Estate planning is supposed to provide peace of mind. With a detailed estate plan, our clients know exactly who will receive what when they die.

However, will contests are always a possibility. Disappointed heirs could allege that you lacked capacity or were coerced into signing your will. They might bring a lawsuit to have the will set aside or, barring that, intimidating other heirs to giving them money to dismiss the lawsuit.

There is no 100%, surefire way to avoid a will contest. But as experienced estate planning lawyers in The Villages, we recommend the following tips to minimize the chances of one occurring. Contact us for more information if you are drafting an estate plan.

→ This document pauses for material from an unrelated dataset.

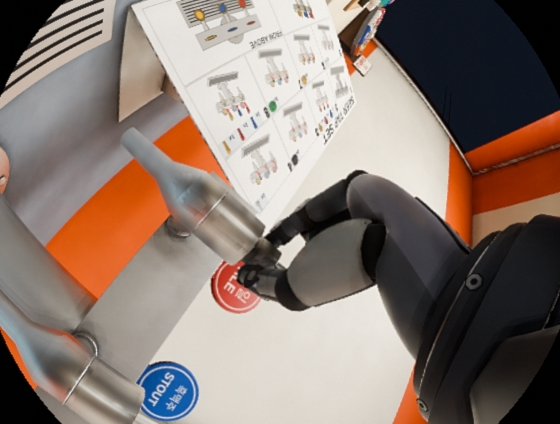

Hire an Experienced Estate Planning Attorney in The Villages

Our firm knows how to draft wills so that there is no appearance of undue influence. We will fully document that you have the capacity to make your estate plan, which will insulate it from a legal challenge by a disappointed heir.

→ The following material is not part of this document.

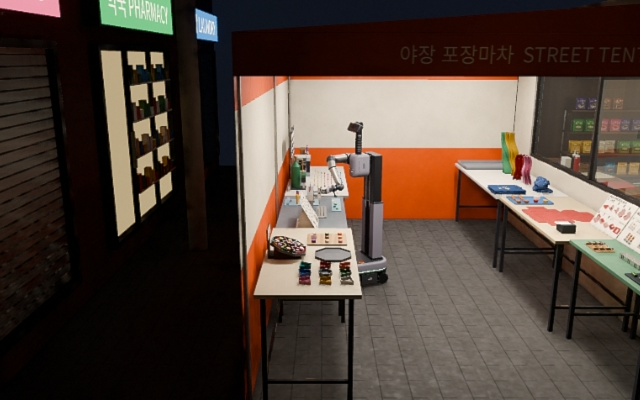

If you choose to use a “do-it-yourself” estate planning kit that you find online, then you lose these protections. For example, we can select appropriate people to witness you sign your will who can testify that you were of sound mind. We might also choose to record the signing and to interview you to show that you have capacity. This type of evidence is highly effective at fighting off will contests.

Use Other Legal Vehicles

Many clients use revocable trusts as part of their estate plan. They sign assets over to the trust and create instructions for who will receive the property at death. Admittedly, an heir can also challenge a trust, but it is harder for them to know what is in it. They also need to choose the correct forum to file.

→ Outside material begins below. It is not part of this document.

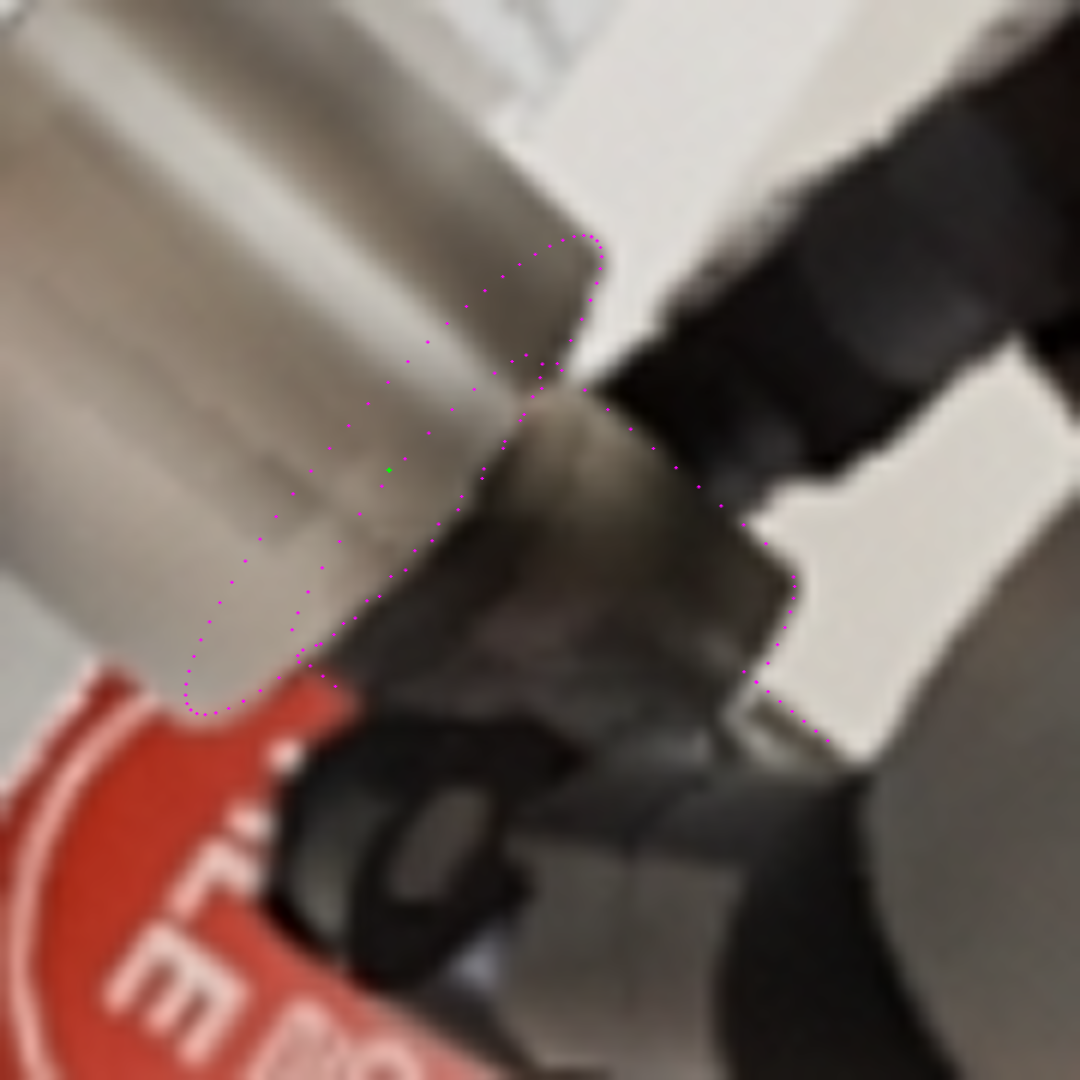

We can also use payable on death accounts and other vehicles to transfer assets when you die. For example, you might create joint ownership with the right of survivorship for a bank account. Since these assets pass outside probate, heirs might not even know they exist.

Avoid Relying on “No Contest” Clauses

This type of clause states that an heir will forfeit any right to inherit if they challenge a will. However, Florida’s legislature has made them illegal. Fla. Stat. §732.517 states that they are unenforceable when included in a will, and §736.1108 makes them unenforceable in a trust.

This is one reason why it is critical to work with a Florida attorney when creating an estate plan. DIY kits often include these clauses because they are legal in most states, but they provide a false sense of security to Floridians.

Explain Your Reasoning

You might take some of the “sting” out of being left few assets by explaining your decision-making process. You can do this in your will itself or in a letter that you send to your children and other heirs. For example, you might have a special-needs child who you think needs more assets after you are gone. You can explain this in a letter. True, some heirs might still be angry, but they might think twice before launching an expensive and time-consuming will contest.

Give Us a Call

Millhorn Elder Law Planning Group has helped hundreds of people create estate plans. We can also revise any plan to reflect your current needs. For assistance, please call us to schedule a free consultation at 800-743-9732.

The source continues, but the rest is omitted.